Broome is ready, and he wants others to be ready, too. Last August, he opened the Carolina Preppers and Survivors Store at 3401-G on South Boulevard to cater to the concerned and the curious. (The store is easily located by the military deuce-and-a-half truck parked out front.)

Inside the store, Broome stocks gas masks, survival manuals, military style clothing, cans containing 7,000 heirloom vegetable seeds and dehydrated food with a 25-year shelf life. He doesn't carry weapons, but he sells ammunition and body armor.

"I sell stuff anyone can use," says Broome, a retired U.S. Army sergeant and Vietnam War veteran. "I have bug-out bags. If your car breaks down and you're stranded, this bag has food, water and first aid. It gives you three days of supplies, so you can bug-out and get back home."

Broome started prepping just before Y2K, amid fears that a computer virus would destroy the global computer network on January 1, 2000. "After nothing happened I stilled prepped a little. With the 2008 [presidential] election I saw problems coming, so I started increasing my prep."

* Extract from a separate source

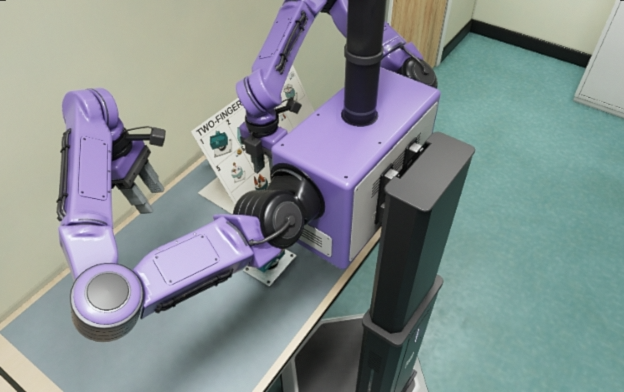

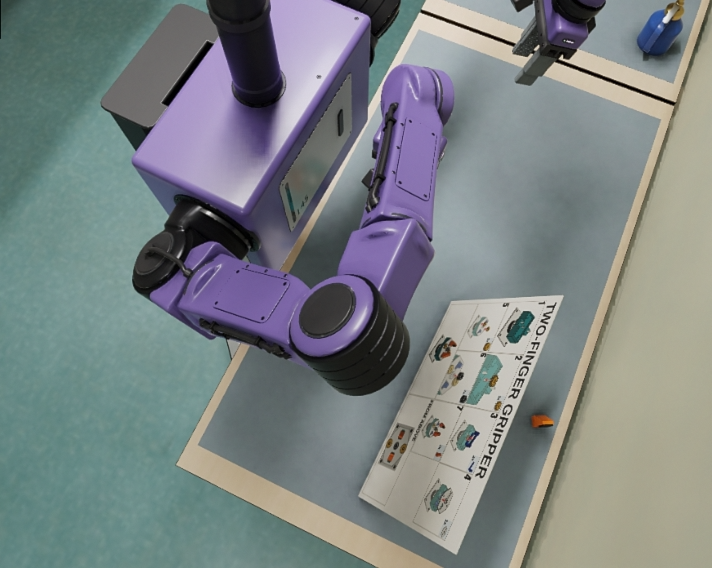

On a trip to his cabin retreat in the North Carolina mountains, Broome stopped off in his hometown of Marion and visited a survival store. There, Broome had an epiphany. "I got to thinking, I'm prepped, but other people had no place to go. They could order anything they wanted online, but there was nowhere to walk in and put their hands on what they wanted."

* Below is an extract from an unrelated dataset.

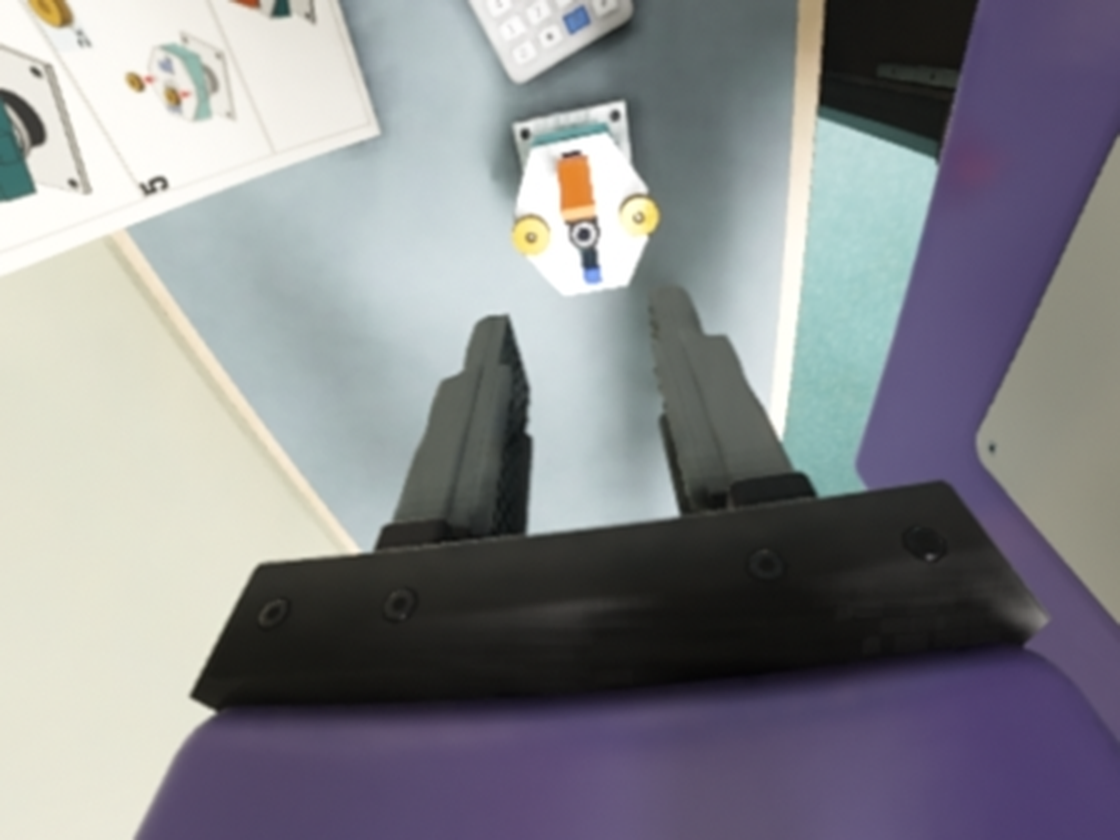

After a slow start, business at Broome's store started booming. Food, protective gear and water storage barrels are top sellers. Yet, Broome says more and more people are stopping in for support and a sense of community.

"Eighty-five percent of the people who come in here want information," he says. "They want to talk about prepping to someone who doesn't think they should be wearing a tin foil hat."

Two shoppers browse the shelves. They stop by to thank Broome for opening his store. Sandra Lanigan is with her nephew Scott Coleman. Lanigan, visiting from Florida, identifies as a prepper.

"I went through a hurricane," Lanigan says. "After it hits, you think, 'I'll go buy what I need' — but you can't, because you can't spend money. Money has no value."

"I'm not a big believer in hurricane shutters, but I'm putting some in," she adds. "Not for a hurricane, but for protection."

"Even if you've prepared, the people that didn't will come and try to take what you have," Broome says, noting that he always has a firearm nearby. Lanigan has a Concealed Weapons Permit and says that she is always armed.

"I lived through Hurricane Hugo," Coleman says. "We were without power for two or three days, but we had friends that didn't have power for two weeks. You don't realize how dependent you are on electricity until you don't have it. So I have basic things like flashlights, bottled water and dehydrated food."

Coleman is a Democrat, while his aunt is a Republican. Yet he doesn't think prepping is a partisan issue.

"It's an American issue," he says.

Lanigan nods in agreement. "It's a matter of protecting your family."

A blurb about ebola

On Oct. 17, CNN listed eight confirmed cases of Ebola having been or being treated in the United States, including the first diagnosed patient, Thomas Eric Duncan, who died Oct. 8.

On Nov. 3, the Center for Disease Control's website confirmed four cases diagnosed here, including a New York doctor, who'd recently returned from treating Ebola patients in Guinea. Earlier this week, the test results of a Durham man who complained of a fever after returning from a trip to Liberia were negative for Ebola.

As for the airborne Ebola, the World Health Organization released a situation report in October that dismissed that possibility, noting that the airborne "mode of transmission has not been observed during extensive studies of the Ebola virus over several decades."

Speaking to Scientific American last September, Vanderbilt University infectious disease expert William Schaffner suggested that speculation over airborne Ebola was a counter-productive distraction: "We have so many problems with Ebola, let's not make another one that, of course, is theoretically possible but is pretty way down on the list of likely issues."